Customers such as Jos Creese, head of IT for Hampshire county council in the UK, who spends £30m a year on hardware and software with companies including IBM, Microsoft and SAP is concerned that as competition increases and margins tighten, some suppliers will be in trouble – and that could adversely affect their customers: “I think we are going to see quite a lot of shake-out in the market place.
“A number of niche suppliers will struggle. There will be good deals to be had but buyers should be wary because some of those deals could be built on sand. Customers want to work with suppliers in which they have confidence to survive the downturn.”

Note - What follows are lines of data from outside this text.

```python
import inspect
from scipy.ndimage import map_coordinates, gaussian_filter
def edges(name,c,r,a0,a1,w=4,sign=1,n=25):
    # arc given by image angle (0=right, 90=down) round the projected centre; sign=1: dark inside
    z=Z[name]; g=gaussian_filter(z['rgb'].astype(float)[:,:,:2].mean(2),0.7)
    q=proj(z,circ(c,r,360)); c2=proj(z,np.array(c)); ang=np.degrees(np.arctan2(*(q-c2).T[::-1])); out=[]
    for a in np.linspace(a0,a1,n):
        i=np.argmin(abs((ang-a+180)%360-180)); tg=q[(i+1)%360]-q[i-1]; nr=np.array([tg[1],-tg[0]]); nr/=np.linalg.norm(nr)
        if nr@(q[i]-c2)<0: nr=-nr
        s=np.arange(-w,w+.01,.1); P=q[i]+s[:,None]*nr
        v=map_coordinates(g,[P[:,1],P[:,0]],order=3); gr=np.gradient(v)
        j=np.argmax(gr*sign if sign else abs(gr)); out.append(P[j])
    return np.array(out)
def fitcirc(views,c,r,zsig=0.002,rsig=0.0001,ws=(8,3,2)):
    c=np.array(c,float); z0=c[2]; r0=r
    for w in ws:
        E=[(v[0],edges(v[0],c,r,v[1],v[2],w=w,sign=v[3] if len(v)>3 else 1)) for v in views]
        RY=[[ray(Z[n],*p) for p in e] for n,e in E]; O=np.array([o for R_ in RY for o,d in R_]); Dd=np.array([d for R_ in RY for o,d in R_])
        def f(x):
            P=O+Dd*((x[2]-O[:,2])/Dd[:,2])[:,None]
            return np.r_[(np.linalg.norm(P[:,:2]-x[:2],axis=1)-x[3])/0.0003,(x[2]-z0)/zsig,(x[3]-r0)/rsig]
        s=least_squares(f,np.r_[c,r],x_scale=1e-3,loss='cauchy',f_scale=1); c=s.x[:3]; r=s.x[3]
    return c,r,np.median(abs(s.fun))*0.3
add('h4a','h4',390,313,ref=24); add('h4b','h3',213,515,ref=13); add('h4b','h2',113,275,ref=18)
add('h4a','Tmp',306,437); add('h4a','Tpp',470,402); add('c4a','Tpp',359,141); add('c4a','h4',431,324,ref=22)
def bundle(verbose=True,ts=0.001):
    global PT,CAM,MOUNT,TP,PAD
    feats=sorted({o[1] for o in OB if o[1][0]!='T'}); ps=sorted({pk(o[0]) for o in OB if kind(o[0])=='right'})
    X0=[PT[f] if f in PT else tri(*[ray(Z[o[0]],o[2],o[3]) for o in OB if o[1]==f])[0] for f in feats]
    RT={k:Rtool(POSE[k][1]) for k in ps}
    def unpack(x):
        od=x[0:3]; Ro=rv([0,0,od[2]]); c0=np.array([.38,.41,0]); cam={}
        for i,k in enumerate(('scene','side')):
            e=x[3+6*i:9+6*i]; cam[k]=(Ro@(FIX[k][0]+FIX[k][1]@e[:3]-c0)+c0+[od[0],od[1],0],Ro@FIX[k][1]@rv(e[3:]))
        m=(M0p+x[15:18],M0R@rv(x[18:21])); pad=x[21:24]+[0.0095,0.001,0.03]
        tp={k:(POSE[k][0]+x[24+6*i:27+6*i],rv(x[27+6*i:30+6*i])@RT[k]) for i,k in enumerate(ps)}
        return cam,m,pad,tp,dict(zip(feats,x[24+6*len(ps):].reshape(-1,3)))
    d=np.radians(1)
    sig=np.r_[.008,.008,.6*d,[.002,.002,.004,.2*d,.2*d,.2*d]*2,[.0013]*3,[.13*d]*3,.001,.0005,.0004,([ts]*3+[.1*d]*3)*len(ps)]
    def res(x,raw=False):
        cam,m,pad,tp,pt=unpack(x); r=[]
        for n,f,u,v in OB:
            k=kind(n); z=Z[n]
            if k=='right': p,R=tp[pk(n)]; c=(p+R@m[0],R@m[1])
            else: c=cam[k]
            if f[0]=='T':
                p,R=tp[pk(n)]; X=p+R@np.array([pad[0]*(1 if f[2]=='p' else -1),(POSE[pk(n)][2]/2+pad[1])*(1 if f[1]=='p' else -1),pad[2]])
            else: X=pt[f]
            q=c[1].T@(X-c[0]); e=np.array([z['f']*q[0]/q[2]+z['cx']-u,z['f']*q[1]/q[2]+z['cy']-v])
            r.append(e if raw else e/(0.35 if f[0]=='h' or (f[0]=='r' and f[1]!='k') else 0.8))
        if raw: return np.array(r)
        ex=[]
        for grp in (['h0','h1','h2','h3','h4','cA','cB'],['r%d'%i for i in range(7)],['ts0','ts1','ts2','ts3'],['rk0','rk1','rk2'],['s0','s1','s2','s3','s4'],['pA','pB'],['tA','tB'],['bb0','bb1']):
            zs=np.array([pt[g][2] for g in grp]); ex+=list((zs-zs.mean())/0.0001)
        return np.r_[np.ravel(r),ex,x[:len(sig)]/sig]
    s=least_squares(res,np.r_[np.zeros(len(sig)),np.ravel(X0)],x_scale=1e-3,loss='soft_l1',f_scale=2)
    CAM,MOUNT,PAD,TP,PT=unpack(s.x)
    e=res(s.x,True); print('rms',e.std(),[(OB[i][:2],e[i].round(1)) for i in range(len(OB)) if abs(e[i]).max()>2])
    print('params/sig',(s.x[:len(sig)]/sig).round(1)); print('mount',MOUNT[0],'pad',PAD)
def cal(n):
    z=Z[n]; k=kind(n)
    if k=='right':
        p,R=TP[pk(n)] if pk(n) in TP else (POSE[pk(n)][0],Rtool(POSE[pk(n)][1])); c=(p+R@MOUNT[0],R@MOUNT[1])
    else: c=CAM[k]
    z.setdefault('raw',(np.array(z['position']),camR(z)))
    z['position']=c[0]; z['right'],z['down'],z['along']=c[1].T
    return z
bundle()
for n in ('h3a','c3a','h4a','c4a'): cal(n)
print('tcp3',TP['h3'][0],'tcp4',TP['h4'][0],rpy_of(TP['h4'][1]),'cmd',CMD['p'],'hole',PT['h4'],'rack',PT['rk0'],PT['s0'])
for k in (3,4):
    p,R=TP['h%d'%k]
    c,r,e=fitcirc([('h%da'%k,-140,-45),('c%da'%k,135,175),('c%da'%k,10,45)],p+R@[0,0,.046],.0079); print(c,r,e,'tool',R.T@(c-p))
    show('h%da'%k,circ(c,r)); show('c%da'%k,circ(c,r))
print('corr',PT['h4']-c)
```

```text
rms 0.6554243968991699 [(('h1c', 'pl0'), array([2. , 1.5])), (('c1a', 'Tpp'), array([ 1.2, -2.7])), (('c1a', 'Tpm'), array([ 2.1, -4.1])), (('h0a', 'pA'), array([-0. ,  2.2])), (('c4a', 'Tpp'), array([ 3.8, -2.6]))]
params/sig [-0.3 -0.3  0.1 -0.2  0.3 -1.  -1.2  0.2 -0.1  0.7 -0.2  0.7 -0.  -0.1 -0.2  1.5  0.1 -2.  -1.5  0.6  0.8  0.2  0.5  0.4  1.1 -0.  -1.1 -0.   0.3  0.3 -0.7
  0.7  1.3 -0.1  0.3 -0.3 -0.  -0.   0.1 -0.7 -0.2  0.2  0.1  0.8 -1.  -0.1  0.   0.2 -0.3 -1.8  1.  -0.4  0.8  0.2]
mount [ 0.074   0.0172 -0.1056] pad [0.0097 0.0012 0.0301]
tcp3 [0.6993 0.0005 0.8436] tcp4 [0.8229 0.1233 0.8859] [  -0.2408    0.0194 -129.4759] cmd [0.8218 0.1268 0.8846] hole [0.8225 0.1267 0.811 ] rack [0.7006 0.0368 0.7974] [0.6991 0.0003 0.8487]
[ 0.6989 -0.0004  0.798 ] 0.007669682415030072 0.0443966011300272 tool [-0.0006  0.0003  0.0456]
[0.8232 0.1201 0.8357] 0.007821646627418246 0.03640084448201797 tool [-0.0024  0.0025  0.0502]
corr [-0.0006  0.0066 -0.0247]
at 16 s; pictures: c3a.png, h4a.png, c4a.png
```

He said most suppliers are locked into a business model which is rapidly becoming obsolete: “As the industry wakes up to the fact that value in IT does not come from the acquisition of the product, but from its application in the business, so you need a longer term relationship with suppliers that helps you to carry out that exploitation.
“That requires different thinking around the contracts, a different business model from the suppliers and a different approach to risk management because, if you are going to build in that kind of flexibility then the standard, ‘We have a product, it costs this much, we will charge this much and we will make our money over 18 months,’ no longer works because you have to be able to flex and respond to the unexpected – to new competitors, for example, or customers who want to use your product in a different way.”
Mr Creese said he was increasingly looking for relationships with vendors based on a standard catalogue of products and prices but incorporating an ability to respond to unpredictable change to ensure that the organisation remains competitive – in the “top quartile” of IT users.
But according to Mark Nutt of the strategy experts Morse Group, many businesses are wasting money on a grand scale by inept purchasing behaviour. The problem, he explains, is that individual departments frequently buy equipment and services on an ad hoc basis, without looking to see what the rest of the organisation already has.
“To address this challenge,” he says, “businesses need to eradicate the old siloed buying approach and instead implement centralised purchasing through the IT department. By bringing purchasing back under the control of the IT department, businesses can better prepare when approaching vendors to get the best price.”
In the end, however, if cost reduction is the watchword, then value from IT must be the rallying cry and this is difficult to factor into vendor negotiations.
Mr Elton of PA says: “I think there are miles to go before businesses really get the value that they are looking for from IT. It is more about the people and the change you are seeking to achieve in the business that drives the value, rather than the IT itself.”